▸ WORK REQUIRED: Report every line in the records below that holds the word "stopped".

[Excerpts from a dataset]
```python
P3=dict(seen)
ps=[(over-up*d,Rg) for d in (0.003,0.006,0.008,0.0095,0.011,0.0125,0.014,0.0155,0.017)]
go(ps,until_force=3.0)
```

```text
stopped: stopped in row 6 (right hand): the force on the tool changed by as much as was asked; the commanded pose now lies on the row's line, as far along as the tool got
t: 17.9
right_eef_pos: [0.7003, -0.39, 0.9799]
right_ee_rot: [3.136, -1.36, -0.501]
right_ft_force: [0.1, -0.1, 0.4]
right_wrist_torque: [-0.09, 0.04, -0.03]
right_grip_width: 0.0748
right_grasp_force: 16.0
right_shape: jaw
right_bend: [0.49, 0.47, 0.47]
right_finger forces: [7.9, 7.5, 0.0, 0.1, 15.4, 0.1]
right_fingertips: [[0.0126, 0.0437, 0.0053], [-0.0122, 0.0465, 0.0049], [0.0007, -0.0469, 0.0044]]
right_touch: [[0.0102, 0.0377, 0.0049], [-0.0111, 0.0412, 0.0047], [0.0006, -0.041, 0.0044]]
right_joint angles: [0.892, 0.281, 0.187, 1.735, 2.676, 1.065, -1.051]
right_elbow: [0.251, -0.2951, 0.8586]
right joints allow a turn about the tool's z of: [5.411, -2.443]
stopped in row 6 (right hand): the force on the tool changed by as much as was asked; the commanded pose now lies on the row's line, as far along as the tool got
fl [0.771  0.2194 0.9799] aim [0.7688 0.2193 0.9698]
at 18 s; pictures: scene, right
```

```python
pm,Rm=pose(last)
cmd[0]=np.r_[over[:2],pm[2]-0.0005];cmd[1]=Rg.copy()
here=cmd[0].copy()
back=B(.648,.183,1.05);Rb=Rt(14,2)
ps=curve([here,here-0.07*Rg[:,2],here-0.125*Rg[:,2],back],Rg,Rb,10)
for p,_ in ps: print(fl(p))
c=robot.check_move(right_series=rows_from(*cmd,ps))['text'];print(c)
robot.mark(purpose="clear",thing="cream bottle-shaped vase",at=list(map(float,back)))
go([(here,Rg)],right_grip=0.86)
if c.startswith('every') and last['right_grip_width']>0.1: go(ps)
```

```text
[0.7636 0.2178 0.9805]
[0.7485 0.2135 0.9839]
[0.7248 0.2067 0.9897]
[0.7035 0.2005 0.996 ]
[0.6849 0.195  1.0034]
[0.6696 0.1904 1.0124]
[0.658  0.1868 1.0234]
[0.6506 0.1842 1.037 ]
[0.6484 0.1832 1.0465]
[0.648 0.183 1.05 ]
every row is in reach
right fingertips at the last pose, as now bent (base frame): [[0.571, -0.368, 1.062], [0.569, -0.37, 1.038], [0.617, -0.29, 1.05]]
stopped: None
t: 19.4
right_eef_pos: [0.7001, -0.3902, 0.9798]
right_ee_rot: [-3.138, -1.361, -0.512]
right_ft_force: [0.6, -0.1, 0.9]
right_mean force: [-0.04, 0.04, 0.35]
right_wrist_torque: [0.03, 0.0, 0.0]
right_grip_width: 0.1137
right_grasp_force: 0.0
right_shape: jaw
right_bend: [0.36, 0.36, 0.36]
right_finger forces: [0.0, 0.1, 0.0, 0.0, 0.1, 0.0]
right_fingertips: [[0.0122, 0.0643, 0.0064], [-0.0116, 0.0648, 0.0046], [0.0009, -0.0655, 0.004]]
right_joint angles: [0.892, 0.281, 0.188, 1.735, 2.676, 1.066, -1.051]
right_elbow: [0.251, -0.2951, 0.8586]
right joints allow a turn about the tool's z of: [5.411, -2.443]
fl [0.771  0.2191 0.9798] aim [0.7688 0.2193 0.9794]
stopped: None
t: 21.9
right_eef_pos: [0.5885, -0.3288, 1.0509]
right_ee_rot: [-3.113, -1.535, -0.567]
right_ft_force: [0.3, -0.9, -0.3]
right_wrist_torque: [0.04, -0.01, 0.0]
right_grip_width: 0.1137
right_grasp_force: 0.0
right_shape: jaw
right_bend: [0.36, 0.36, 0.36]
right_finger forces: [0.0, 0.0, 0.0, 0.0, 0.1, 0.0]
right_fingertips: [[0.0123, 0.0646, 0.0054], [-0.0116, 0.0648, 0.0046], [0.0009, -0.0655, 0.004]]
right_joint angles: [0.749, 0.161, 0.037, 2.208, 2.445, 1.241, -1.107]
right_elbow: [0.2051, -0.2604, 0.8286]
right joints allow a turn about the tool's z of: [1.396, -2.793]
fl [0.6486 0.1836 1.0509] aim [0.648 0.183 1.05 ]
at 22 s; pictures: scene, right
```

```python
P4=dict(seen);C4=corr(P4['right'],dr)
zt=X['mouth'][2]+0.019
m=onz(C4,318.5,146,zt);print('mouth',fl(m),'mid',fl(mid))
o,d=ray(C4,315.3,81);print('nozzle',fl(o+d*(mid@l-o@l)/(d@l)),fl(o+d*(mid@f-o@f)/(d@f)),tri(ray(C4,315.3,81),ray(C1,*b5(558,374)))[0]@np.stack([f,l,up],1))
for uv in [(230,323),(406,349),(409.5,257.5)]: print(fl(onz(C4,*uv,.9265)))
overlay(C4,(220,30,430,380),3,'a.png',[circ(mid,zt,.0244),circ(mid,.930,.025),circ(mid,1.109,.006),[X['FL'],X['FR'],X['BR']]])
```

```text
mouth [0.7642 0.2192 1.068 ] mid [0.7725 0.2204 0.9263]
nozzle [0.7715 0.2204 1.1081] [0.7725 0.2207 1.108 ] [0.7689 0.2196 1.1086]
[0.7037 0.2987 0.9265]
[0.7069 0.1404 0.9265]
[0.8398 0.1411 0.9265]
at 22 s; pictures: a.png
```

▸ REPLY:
stopped: stopped in row 6 (right hand): the force on the tool changed by as much as was asked; the commanded pose now lies on the row's line, as far along as the tool got
stopped in row 6 (right hand): the force on the tool changed by as much as was asked; the commanded pose now lies on the row's line, as far along as the tool got
stopped: None
stopped: None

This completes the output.